Macroeconomic Framework

The real Gross Domestic Product (GDP) growth rate stood at -3.6% in 2020, according to government estimates. The performance contrasts with the 0.6% contraction of the previous year, reflecting low oil production.

In 2020, according to OPEC secondary sources, the country’s oil production reached an average of 1.262 million barrels/day, which corresponds to a reduction of 139 thousand barrels/day compared to 2019. National production accounted for around 5% of the total produced by OPEC, as the second largest producer in Africa.

Expectations regarding the economy’s performance in the short term, collected from national entrepreneurs, recorded a downward trajectory in 2020. The decrease recorded in 2020 reflects the impact of the Covid-19 pandemic – restrictions on imports and moderation of demand – coupled with the ongoing exchange rate depreciation and its impacts on inflation. However, of the seven sectors analysed by the Economic Climate Indicator (ECI), the Communication Confidence Indicator remained positive by 7 points in the third quarter of 2020. The worst record concerns the Construction Confidence Indicator with -47 points – a sector with a significant component of imports and dependence on public investments, which were channelled to pandemic control.


The annual National inflation rate for 2020 closed at 25.10%, the highest level since December 2017, when it stood at 23.67%.

The annual variation of the Consumer Price Index stood above the target of 25.0% presented in the State Budget (SB) for 2020, pressured by the constraints on production and imports intensified by Covid-19, taking into account the process of exchange rate depreciation underway in the economy.


The assets of the banking sector stood at AOA 21,734.37 billion, in 2020, an increase of 18.25% when compared with the previous year.
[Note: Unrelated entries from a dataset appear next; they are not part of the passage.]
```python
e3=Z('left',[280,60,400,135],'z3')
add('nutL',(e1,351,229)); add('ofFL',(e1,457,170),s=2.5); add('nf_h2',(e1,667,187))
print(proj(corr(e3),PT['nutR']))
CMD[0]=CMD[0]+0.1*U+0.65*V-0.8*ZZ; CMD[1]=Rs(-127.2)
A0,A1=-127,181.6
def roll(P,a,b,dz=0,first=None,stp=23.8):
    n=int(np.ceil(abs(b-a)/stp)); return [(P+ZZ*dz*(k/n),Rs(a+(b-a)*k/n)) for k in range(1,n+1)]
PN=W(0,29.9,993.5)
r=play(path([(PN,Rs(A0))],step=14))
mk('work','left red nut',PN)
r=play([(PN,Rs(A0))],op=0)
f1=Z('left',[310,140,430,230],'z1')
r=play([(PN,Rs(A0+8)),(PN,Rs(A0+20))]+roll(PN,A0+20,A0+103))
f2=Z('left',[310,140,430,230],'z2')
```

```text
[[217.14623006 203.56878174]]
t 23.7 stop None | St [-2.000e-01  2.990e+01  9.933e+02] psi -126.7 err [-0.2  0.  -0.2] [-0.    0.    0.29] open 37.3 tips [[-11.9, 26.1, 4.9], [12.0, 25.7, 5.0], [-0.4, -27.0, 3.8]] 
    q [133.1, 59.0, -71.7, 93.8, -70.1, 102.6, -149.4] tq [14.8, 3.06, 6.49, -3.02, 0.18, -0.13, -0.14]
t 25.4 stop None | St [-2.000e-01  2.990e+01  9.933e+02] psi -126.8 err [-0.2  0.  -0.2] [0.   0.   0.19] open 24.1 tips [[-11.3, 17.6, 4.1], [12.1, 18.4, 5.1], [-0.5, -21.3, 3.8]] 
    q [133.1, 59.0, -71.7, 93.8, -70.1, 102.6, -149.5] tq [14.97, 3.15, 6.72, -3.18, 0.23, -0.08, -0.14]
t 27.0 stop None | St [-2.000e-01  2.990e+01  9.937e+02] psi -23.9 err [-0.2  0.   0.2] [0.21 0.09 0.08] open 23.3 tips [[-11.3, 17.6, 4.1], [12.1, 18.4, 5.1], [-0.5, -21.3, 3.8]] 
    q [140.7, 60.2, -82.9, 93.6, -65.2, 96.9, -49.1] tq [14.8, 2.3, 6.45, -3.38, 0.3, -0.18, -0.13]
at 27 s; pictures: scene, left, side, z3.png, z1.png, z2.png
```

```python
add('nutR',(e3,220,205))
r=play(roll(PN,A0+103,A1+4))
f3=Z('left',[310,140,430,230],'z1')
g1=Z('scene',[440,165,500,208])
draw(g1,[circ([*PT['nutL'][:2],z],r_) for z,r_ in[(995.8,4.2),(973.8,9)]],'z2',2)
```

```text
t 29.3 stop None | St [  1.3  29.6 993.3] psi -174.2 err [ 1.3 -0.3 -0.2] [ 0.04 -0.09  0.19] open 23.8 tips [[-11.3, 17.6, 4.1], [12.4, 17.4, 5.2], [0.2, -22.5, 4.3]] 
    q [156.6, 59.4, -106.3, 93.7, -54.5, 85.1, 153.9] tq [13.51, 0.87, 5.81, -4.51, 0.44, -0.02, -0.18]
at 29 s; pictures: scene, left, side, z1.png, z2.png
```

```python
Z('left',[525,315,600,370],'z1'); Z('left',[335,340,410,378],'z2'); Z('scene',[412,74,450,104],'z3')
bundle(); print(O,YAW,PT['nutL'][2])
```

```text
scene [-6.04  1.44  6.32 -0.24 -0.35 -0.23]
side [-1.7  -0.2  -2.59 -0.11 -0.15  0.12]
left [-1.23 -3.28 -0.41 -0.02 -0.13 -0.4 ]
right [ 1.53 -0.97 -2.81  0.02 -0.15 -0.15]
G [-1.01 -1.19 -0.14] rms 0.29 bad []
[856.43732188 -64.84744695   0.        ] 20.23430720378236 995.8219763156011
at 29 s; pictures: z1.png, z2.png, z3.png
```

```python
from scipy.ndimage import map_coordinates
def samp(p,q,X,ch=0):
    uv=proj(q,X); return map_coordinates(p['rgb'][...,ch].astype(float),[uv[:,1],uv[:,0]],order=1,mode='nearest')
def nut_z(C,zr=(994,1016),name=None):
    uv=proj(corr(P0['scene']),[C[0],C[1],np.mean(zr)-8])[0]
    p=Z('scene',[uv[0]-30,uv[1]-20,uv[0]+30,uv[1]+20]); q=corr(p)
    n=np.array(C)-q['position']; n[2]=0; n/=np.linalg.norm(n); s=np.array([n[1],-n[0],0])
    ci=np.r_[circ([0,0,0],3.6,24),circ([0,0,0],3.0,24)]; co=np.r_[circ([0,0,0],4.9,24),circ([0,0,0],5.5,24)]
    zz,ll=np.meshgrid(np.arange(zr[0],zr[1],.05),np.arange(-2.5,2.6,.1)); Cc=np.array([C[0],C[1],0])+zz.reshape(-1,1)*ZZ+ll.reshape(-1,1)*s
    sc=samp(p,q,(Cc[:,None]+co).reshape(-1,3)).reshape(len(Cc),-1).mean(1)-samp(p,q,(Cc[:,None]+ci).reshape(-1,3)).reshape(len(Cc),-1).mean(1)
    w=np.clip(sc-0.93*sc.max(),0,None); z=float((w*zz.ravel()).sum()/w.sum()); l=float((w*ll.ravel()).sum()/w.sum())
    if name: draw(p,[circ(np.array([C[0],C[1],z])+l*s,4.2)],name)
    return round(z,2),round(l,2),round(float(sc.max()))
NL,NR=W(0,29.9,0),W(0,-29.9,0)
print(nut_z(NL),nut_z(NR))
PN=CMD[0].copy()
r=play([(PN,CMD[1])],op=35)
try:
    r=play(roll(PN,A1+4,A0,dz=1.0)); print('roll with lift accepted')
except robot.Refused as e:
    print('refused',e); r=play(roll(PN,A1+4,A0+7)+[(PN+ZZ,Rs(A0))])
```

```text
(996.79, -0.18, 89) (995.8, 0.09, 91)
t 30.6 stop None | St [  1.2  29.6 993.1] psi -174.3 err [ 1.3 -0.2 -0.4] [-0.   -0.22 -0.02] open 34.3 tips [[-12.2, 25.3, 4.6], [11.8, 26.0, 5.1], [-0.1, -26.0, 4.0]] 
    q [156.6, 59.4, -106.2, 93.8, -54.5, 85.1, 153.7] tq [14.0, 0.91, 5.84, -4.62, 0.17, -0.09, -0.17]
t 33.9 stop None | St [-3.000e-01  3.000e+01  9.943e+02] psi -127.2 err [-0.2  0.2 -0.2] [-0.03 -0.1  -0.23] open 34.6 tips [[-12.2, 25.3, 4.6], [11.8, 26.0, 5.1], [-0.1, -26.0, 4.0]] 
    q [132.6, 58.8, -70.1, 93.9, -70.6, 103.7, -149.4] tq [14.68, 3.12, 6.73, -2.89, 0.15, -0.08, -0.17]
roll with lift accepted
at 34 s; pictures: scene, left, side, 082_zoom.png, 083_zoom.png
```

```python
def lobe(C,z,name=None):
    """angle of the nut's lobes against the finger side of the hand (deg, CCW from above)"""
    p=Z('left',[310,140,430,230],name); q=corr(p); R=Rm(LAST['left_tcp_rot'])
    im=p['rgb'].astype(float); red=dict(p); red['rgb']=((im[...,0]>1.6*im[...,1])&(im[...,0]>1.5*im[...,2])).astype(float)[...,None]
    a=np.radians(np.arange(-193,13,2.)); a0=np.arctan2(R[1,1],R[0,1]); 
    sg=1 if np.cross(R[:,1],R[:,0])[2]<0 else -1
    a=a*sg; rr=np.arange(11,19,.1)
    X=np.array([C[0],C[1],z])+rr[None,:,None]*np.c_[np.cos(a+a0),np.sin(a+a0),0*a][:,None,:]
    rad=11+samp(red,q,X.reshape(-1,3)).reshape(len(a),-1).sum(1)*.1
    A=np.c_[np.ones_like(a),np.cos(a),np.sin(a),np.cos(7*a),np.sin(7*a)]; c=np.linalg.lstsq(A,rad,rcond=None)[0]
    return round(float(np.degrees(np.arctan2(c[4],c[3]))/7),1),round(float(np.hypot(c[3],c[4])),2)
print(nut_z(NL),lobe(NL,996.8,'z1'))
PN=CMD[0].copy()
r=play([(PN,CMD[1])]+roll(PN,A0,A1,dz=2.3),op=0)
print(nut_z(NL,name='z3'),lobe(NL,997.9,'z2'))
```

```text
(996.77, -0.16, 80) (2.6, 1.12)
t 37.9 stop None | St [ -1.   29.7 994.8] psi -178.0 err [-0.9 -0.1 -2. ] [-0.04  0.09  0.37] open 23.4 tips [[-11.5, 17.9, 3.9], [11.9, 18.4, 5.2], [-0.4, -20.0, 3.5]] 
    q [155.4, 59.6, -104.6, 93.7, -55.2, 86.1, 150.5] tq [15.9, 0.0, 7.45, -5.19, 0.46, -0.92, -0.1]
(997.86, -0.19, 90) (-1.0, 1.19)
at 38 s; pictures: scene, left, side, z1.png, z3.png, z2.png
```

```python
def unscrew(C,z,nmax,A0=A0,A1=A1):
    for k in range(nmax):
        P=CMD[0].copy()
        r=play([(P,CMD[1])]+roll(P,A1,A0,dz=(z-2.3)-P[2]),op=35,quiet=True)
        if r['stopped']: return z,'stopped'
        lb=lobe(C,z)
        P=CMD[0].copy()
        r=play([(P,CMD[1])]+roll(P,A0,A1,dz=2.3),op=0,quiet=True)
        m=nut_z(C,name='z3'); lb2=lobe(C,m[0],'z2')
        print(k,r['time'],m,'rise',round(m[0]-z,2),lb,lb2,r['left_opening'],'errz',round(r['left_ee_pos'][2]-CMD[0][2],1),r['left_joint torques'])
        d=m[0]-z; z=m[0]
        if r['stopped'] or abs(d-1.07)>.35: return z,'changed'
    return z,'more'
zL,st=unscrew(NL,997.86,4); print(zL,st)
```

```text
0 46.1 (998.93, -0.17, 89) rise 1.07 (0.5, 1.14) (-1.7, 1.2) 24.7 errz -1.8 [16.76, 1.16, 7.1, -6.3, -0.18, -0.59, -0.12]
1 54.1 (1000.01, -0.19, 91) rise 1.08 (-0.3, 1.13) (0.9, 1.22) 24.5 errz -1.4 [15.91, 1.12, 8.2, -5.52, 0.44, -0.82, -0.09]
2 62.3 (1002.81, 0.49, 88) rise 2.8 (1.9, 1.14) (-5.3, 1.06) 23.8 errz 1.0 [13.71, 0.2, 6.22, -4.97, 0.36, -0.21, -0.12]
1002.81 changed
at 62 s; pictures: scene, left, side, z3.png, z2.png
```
The item Financing to the economy accounted for 26.3% of assets, while government securities represented 33.3%, a reduction of 5.6 and an increase of 5.7 p.p., respectively. On the other hand, liabilities were concentrated in deposits by 66.4%, with 74.4% of total deposits representing private sector deposits.

Regarding the soundness of the banking sector, it is noted that the solvency ratio recorded an annual increase of 0.71 p.p., to 28.17%, in July 2020. Return on Net Assets (RONA) reached 5.0%, an increase of 4.32 p.p. since July 2019. At the same time, Return on Assets (ROA) stood at 0.50%, corresponding to an increase of 0.41 p.p. when compared to July 2019.


The target of controlling inflation, in the face of the continuous process of currency devaluation, has contributed to the adoption of a restrictive monetary policy. Meanwhile, in 2020, in view of the need to address the impacts of the Covid-19 pandemic on the economy, the BNA also introduced stimuli to the economy.

In 2020, the BNA’s Monetary Policy Committee (MPC) kept the benchmark interest rate at 15.5%, the coefficient of mandatory reserves in national currency at 22% and made notes and coins ineligible. Additionally, BNA decided to reduce the 7-day liquidity absorption interest rate by 3 p.p., to 7.0%, and increased the coefficient of mandatory reserves in foreign currency by 2.0 p.p., to 17% — the constitution of the differential should be carried out using the national currency.


The stimulation of the foreign exchange market characterised 2020 with the entry of new suppliers of foreign currency, as in the case of oil companies, diamond companies and the National Treasury, the possibility of direct negotiations through the Bloomberg platform and the adoption of currency forwards, which minimises the impact of exchange rate depreciation through the possibility of defining the exchange rate and the future maturity date within a maximum of one year, according to data disclosed in Notice no. 22/2020, of 23 November.

The maintenance of the foreign exchange market liberalisation process and the improvement in access to foreign currency have contributed to reducing the differential between the official and parallel markets. It should be noted that the exchange rate differential against the Dollar went from 150% in 2017 (when the new foreign exchange regime was implemented) to around 16% in December 2020.


In 2020, Treasury estimated the issue of Treasury Bonds in the amount of AOA 1398.33 billion and Treasury Bills in the amount of AOA 1041.02 billion, with demand set at approximately 57.08% and 121.39%, which may reflect the preference for short-term assets, as a result of uncertainty about the long-term performance of the economy. The 2020 Annual Borrowing Plan showed an annual increase of 57.8% in the amount of Treasury Bonds and 23.44% in total Treasury Bill issues.

Treasury Bond transactions, on the secondary market, stood at AOA 1187.03 billion in 2020, an increase of 35.80% compared to the same period in 2019.